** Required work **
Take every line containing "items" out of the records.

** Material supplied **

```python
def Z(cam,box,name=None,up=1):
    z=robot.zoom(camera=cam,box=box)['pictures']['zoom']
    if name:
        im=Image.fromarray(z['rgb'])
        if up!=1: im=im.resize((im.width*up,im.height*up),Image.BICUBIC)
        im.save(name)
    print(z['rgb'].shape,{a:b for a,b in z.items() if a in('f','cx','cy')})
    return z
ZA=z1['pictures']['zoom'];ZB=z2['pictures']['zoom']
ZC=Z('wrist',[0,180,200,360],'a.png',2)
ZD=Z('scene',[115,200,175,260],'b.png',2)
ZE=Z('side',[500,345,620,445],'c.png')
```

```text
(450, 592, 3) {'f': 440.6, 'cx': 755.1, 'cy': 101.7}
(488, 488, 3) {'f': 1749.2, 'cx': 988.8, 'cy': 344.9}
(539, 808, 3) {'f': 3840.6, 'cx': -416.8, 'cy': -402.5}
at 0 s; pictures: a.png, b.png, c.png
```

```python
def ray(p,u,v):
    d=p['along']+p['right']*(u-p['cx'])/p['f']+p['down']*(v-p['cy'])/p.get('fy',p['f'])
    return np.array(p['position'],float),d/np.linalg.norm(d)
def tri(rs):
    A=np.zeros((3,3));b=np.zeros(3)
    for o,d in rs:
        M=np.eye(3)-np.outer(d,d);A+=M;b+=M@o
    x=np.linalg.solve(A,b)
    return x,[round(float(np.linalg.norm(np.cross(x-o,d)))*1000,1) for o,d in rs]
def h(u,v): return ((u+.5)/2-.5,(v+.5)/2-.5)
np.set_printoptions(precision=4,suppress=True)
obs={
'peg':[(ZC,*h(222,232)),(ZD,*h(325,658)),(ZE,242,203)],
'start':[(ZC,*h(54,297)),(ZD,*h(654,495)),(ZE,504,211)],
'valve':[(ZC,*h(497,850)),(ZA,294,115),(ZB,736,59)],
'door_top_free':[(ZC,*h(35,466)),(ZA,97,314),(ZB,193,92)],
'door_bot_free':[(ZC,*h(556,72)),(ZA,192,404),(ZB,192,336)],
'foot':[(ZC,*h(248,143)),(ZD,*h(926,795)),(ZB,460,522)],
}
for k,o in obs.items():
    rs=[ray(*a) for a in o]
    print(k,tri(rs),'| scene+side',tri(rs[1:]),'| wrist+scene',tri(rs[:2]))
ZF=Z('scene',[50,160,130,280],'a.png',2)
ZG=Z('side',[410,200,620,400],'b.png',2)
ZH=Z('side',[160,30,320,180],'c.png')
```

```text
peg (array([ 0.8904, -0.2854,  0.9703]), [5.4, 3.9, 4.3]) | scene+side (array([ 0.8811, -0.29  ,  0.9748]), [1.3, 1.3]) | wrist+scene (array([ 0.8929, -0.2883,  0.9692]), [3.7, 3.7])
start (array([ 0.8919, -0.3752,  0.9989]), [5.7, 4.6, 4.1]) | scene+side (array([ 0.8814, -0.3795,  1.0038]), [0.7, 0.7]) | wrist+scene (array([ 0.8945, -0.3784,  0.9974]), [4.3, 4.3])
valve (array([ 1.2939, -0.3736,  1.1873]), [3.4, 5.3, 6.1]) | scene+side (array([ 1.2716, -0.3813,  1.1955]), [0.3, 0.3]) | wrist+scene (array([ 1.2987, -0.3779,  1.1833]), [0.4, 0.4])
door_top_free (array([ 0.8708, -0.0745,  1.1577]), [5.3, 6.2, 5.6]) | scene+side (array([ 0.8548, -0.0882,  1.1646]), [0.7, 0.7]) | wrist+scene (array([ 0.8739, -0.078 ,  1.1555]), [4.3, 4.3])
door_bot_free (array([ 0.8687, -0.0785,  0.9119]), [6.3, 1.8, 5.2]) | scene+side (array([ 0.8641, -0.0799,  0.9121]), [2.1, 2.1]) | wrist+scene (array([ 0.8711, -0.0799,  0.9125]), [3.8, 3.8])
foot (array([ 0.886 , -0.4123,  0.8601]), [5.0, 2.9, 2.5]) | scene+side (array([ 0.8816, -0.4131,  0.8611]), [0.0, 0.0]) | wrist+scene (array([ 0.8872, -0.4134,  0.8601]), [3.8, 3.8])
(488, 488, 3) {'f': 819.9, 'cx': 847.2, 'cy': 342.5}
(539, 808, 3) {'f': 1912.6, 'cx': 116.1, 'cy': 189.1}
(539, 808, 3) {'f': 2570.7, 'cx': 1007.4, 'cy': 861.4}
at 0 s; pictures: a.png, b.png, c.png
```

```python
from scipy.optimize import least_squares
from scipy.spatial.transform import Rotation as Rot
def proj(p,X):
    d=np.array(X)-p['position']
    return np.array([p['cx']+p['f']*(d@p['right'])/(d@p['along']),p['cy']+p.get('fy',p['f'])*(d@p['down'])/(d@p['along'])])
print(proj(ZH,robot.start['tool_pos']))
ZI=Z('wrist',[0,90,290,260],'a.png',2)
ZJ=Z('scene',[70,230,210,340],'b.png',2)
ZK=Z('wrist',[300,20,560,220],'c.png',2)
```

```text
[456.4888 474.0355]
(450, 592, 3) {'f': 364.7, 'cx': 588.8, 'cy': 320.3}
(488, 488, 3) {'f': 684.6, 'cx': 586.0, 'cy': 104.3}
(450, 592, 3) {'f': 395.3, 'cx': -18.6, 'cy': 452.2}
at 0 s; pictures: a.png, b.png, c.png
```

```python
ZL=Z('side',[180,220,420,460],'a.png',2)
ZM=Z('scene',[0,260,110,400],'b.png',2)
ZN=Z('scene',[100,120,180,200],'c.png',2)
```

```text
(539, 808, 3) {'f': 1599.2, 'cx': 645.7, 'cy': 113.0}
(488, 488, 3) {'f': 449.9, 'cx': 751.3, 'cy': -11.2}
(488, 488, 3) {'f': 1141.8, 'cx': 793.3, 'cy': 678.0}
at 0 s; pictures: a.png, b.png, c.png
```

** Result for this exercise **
    print(z['rgb'].shape,{a:b for a,b in z.items() if a in('f','cx','cy')})
for k,o in obs.items():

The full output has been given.